Here in Michigan, we wait patiently, patiently, and then very impatiently, for the summer sun. We spend more than half of our year in the cold and coolth, somewhere from early-September to even mid-May. And every year, somewhere around early to mid-March, I abandon my winter wear out of principal alone, even if a bit prematurely. I’ll venture out in a 20 degree white squall in a sweater or turtleneck alone just to make my point.

So, when summer does make its way to these parts, it’s with great surprise and relief that it ever arrives. We relish the long light, dinners linger late on decks and west-facing back porches, I begin shooting at 6:30 and 7:00 to ensure we capture that soft, golden light. By late August, all of my senior portrait clients are boasting their late summer tans.

But being from the North, I admit I have a bit of reverse SAD (seasonal affected disorder). Unlike most people, I actually long for the winter months most of all. I become a bit “interior” during the cold, dark winter. Admittedly, it draws out a bit of my melancholy side, but with it comes my creative mind.

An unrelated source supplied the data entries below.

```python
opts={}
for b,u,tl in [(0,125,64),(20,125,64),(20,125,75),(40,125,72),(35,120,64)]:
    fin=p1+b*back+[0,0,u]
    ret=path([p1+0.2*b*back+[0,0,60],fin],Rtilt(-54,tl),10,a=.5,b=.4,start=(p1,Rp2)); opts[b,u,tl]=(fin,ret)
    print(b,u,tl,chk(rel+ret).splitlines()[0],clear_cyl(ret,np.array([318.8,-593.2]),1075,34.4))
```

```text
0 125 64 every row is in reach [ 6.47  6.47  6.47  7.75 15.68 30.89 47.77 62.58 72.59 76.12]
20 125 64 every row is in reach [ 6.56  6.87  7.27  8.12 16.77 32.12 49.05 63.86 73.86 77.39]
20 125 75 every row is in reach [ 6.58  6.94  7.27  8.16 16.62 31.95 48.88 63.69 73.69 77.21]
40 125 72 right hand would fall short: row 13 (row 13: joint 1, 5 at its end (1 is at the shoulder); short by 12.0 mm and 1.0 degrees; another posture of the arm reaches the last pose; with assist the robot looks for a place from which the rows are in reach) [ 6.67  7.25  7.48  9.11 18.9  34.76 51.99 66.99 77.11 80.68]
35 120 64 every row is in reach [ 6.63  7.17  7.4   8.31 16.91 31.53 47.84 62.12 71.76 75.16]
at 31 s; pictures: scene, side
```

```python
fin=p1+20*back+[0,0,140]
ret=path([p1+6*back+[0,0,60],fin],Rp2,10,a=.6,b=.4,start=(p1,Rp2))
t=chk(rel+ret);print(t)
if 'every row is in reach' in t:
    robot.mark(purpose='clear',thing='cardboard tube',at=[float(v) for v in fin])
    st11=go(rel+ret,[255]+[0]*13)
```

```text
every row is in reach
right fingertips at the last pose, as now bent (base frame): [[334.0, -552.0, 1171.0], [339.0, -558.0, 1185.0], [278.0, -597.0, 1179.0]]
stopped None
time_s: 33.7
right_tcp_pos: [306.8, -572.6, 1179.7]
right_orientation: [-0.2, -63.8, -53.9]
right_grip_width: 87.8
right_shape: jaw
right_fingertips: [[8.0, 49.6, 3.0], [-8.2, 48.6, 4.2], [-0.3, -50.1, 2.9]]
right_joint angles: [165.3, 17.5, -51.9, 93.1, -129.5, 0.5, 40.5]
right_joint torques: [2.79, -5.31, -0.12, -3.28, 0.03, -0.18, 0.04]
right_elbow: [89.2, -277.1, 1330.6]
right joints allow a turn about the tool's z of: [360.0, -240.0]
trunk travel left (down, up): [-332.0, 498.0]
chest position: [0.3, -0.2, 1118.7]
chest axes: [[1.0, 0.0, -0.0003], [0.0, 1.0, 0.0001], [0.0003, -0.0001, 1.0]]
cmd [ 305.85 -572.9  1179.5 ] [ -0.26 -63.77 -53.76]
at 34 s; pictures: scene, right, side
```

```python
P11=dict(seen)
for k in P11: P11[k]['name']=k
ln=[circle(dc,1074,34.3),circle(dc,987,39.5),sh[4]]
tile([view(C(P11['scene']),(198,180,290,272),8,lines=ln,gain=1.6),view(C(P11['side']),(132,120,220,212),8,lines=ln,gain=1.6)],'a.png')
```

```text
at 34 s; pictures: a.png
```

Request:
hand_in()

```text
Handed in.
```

That being the case, I love photographing in the beautiful winter light. The dark shadows, the earlier days. Winter light is intimate, interior, introspective. And with that in mind, I knew the perfect place in mind to photograph little Jack on our cold, January day.

It had been many years since I set foot in John King Books. It sits right off of the Howard Street exit of the Lodge (the 10) Freeway as you round the final curve and spill into the heart of downtown Detroit. A sturdy four-story building of mottled and chipping light blue white paint sits proudly and blends artfully into the urban backdrop of Detroit.

Formerly the Advance Glove factory building, a relic of the bygone days of Detroit’s manufacturing, the building had actually been “picked up and moved” 600 feet to make way for the 1940s freeway construction that now ushers you to its front door. John King, overflowing with books from previous locations, bought the building in 1983.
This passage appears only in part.